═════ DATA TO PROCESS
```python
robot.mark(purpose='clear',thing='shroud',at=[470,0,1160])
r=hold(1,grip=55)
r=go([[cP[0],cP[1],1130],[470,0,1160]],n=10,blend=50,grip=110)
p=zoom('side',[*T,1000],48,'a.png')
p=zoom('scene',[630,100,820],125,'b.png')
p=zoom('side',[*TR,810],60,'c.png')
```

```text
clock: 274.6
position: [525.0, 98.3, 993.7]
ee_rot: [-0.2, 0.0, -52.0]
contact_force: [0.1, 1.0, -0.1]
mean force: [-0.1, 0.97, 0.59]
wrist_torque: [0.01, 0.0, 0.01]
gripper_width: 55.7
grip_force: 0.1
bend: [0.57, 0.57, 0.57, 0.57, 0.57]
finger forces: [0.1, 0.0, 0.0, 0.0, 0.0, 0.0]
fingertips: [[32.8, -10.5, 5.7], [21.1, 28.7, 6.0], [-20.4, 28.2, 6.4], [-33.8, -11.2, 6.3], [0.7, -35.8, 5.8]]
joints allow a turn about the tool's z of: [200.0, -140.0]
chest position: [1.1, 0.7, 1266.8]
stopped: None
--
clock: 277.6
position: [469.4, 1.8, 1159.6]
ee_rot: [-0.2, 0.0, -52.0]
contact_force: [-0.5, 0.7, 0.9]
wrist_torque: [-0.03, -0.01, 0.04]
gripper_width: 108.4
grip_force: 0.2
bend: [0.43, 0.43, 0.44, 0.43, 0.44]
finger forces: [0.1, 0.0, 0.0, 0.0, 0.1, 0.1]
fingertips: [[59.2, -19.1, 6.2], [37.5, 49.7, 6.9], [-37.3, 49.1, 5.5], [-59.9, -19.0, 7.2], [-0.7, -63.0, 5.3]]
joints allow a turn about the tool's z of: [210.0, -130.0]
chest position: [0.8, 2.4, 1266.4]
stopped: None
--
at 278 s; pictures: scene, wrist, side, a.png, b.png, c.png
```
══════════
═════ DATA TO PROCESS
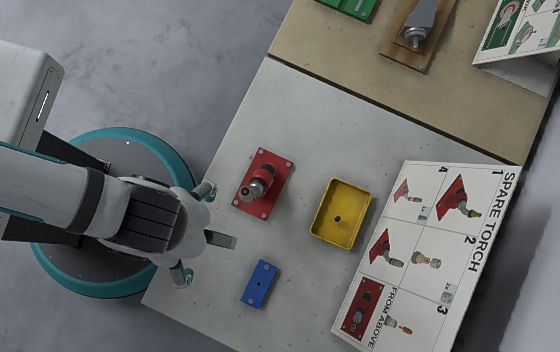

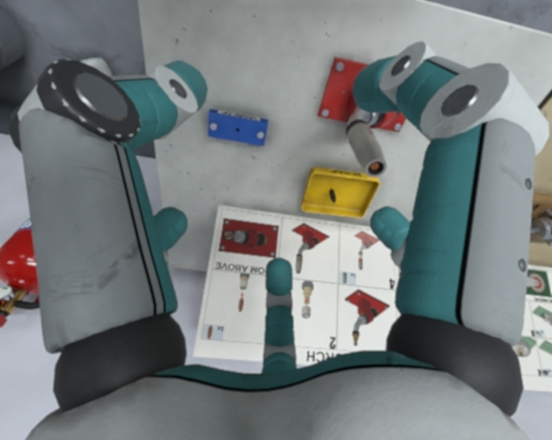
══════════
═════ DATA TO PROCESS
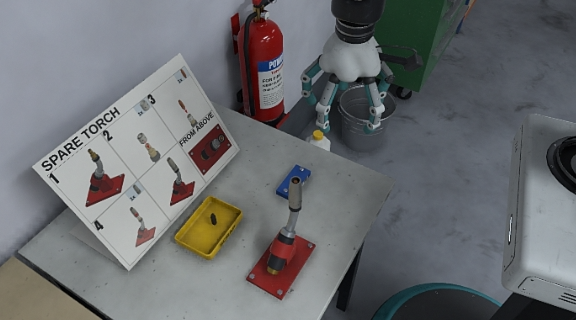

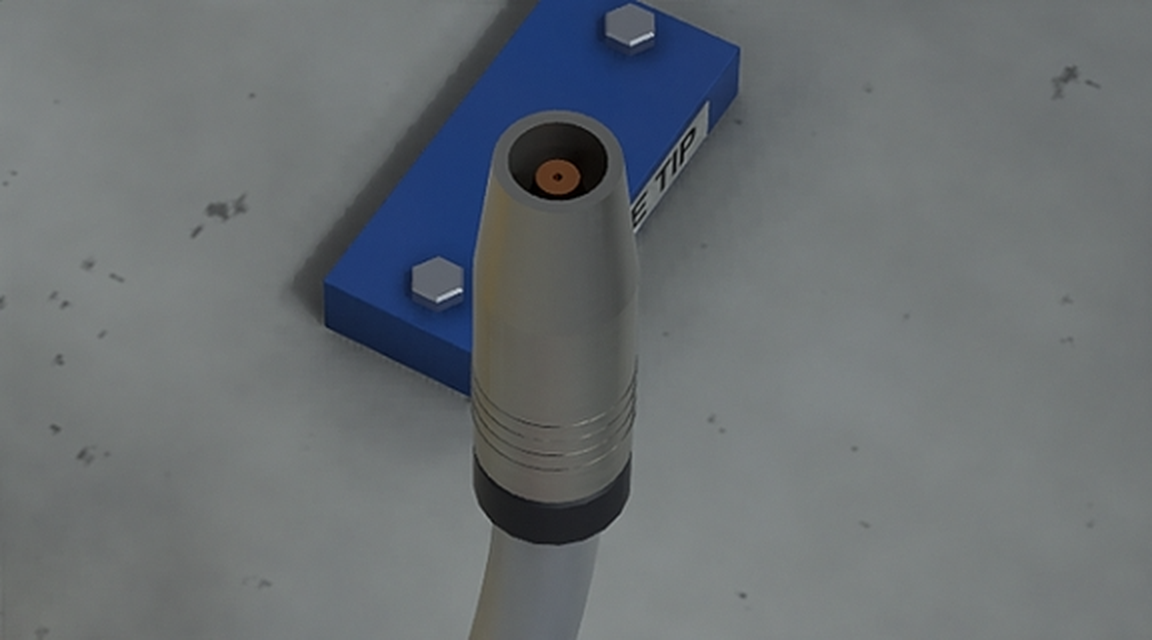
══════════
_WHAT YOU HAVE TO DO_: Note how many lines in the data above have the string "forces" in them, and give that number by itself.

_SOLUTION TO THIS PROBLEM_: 2